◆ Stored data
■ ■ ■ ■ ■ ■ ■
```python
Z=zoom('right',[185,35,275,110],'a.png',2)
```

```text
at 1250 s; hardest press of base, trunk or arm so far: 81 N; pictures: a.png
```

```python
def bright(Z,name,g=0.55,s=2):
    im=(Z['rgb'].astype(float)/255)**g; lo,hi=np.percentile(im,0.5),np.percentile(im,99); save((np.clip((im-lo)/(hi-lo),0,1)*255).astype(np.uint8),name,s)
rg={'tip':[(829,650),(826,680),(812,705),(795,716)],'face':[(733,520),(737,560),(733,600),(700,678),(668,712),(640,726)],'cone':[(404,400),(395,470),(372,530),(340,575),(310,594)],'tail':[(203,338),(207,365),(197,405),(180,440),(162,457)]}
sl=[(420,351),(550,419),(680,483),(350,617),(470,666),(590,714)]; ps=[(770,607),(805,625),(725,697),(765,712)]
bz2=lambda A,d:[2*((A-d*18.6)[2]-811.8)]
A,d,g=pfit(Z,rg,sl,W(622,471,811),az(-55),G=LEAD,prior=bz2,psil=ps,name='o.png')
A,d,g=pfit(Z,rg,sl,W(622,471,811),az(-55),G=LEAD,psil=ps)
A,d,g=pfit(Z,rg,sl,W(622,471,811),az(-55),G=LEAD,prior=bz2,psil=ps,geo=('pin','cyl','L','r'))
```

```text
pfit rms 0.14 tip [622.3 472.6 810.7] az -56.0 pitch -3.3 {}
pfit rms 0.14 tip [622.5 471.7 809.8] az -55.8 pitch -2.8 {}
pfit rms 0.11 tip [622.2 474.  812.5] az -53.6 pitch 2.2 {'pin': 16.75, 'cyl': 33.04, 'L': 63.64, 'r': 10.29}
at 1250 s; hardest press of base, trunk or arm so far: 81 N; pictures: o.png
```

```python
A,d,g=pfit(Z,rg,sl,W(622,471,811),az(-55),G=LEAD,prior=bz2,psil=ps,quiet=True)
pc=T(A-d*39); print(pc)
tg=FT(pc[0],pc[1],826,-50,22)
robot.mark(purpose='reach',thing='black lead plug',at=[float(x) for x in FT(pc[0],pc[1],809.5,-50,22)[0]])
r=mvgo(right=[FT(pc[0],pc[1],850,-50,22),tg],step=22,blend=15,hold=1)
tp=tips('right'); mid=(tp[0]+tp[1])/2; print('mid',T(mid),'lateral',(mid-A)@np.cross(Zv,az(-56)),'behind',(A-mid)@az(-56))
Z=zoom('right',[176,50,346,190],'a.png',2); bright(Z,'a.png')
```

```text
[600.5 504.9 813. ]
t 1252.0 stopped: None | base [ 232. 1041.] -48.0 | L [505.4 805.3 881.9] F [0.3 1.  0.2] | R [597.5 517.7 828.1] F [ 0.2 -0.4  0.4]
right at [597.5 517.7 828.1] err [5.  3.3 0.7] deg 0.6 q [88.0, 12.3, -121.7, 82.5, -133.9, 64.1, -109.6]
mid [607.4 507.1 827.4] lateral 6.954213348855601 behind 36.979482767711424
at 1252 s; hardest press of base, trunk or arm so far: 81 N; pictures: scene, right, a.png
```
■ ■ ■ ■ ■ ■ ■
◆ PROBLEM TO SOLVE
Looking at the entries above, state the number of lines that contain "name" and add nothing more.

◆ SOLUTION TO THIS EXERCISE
3